Dáil debates

Wednesday, 22 March 2006

 

Political Donations and Planning: Motion (Resumed).

8:00 pm

Photo of Trevor SargentTrevor Sargent (Dublin North, Green Party)

On behalf of the Green Party-Comhaontas Glas, I thank my colleagues in the Technical Group, including the Independents, the Socialist Party and Sinn Féin, as well as Labour and Fine Gael, for their general support for what we are endeavouring to highlight. The motion is born out of frustration over the lack of a serious response to the drip-feed of disclosures from long-standing members and former members of local authorities, particularly Dublin County Council of which I was proud to be a member. One line in our motion states "the mere acceptance of such moneys from developers may be construed as having an undue influence on development decisions". That quotation is not from the Green Party but from somebody who sat painfully through all the sessions, Mr. Justice Flood.

The Government does not seem to have taken note of that point, however, or acted upon it. No disciplinary measures have been taken against members who misled their own internal inquiries.
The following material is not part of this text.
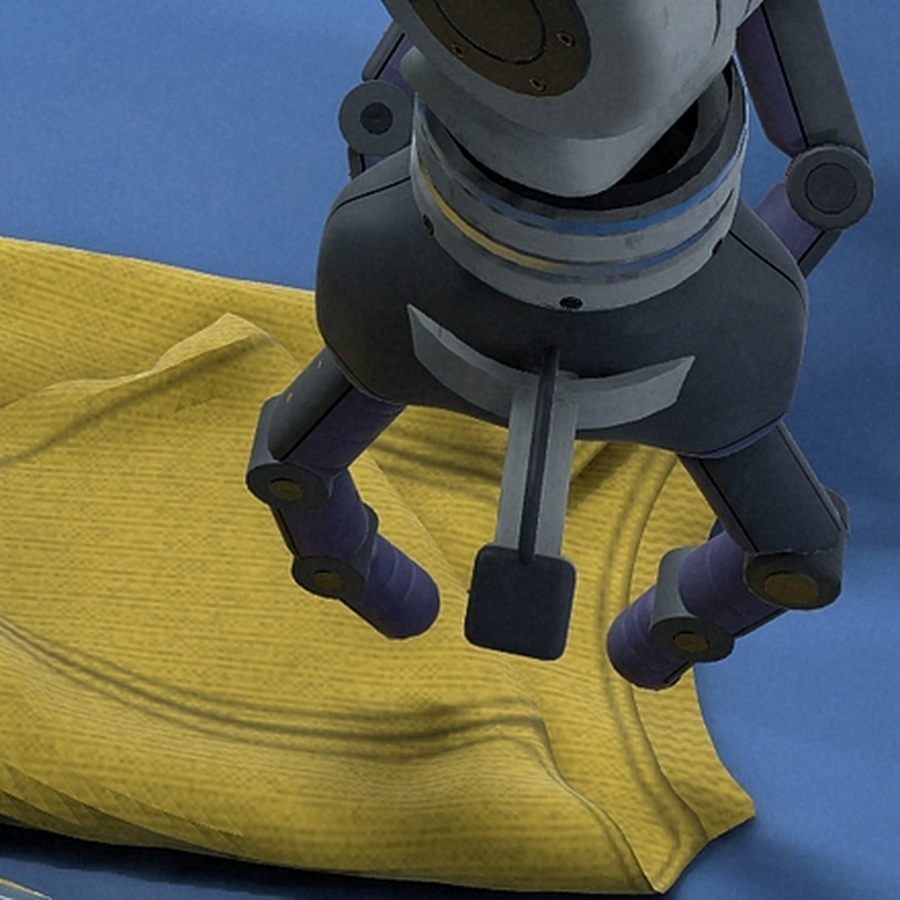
No change in the fundamental financial temptation, which created the brown envelope culture, has been put in place, notwithstanding the legislation that has been referred to in the debate.

Those being punished are not the corrupt politicians who abused their power and the people's trust, but the ordinary families and householders of this country. People living outside towns had to travel three times as far to work in 2002 compared to 1981. In 1981, 76,000 workers travelled more than 15 miles to work, while by 2002 more than 280,000 workers were in that category. Since 1996, we have had a trebling of oil prices. Those costs are not being put on people by the protestors the Minister likes to go on about, but by the Government that allowed bad planning to occur, making Ireland car dependent.
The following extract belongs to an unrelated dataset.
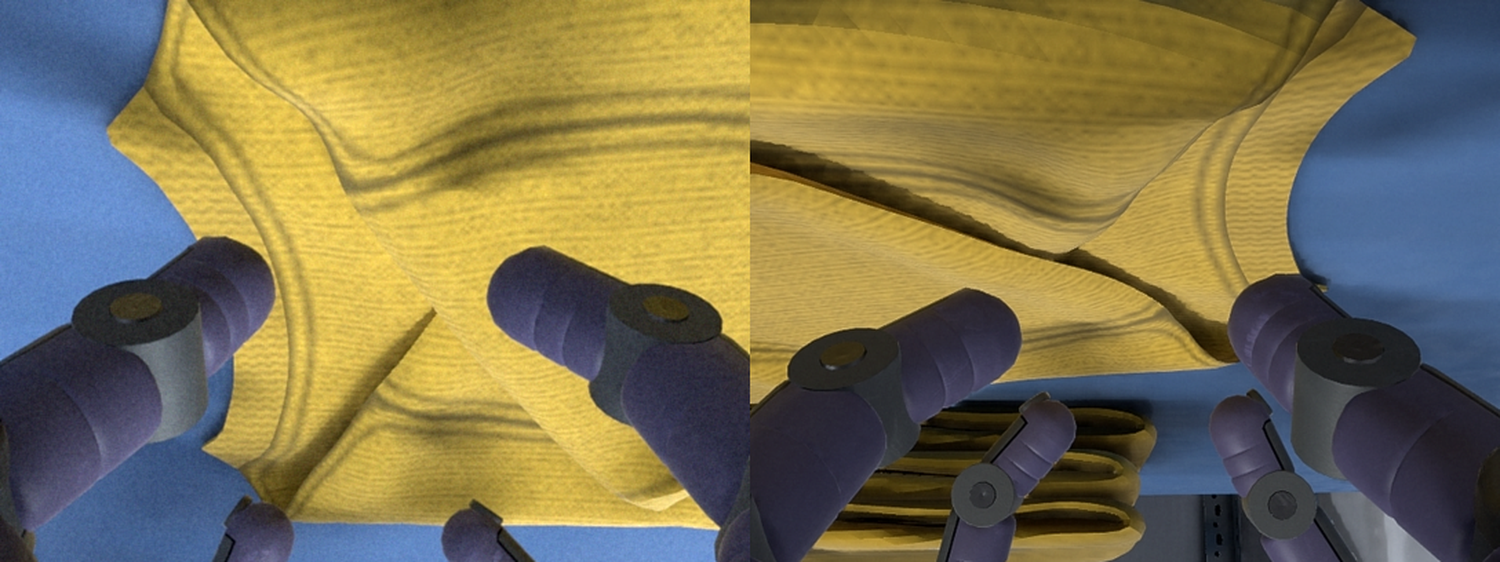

We are the most car dependent country in the world, 70% more so than France or Germany, 50% more than the United Kingdom and 30% more than the USA. We now estimate that CO2 emissions will cost an estimated €1 billion in carbon credits. If one adds the costs of tribunals one is hitting the taxpayer by bad planning at every turn. The taxpayer is being punished, not the corrupt politicians, and that is why the motion needs to be acted upon seriously.

The most noteworthy claim by the Government is that it established the tribunals but the Dáil established them. Even so, the culture of rezoning and obscene levels of profiteering by developers remain the same. Farmers all over Ireland, including many in my constituency, regularly receive knocks on the door from people with cheque books offering to buy bits of their land for agricultural prices in the hope that certain auctioneers and builders can sit on that land, get councillors to rezone it and then build on it regardless of planning, if they can get away with it. This is the essence of the corrupt system that has been allowed to continue and continues to this day. We are not simply saying it is wrong, we are saying there is a solution. The solution has been well examined by the Joint Committee on the Constitution on which I sat and on which Deputy Cuffe still sits. The Kenny report recommends that land required for development by local authorities should be compulsorily required at existing use values plus 25%. That recommendation has been examined and found not to be against any constitutional provision on private property. It has been found to ensure good planning and to remove the corruption temptation that exists.

If the Minister is at all serious — and he has yet to convince us — about ridding Ireland of bribery, corruption and the bad planning which results from it, what action will he take to punish those who confessed to misleading their parties as well as the public? What action will he take to put into practice the Kenny report which was reviewed and examined? What will he do to reassert that the most appropriate way to ensure that windfall profits accrue to the community is to take action based on the 1974 Kenny report? These are the question we ask of the Government which has yet to state it will implement the Kenny report.

Whether Members support our motion will be a political expedient matter for themselves. At the very least, they should not rubbish the work done by eminent people on all sides of the House for many years, and for many months on the most recent consideration this report. As Deputy Gilmore stated, the Taoiseach called for this work to be done. If the Minister is serious about rooting out corruption and bringing about a change in the planning system, he will implement the recommendations of the all-party committee. To do otherwise is to indicate how corrupt the Government has become.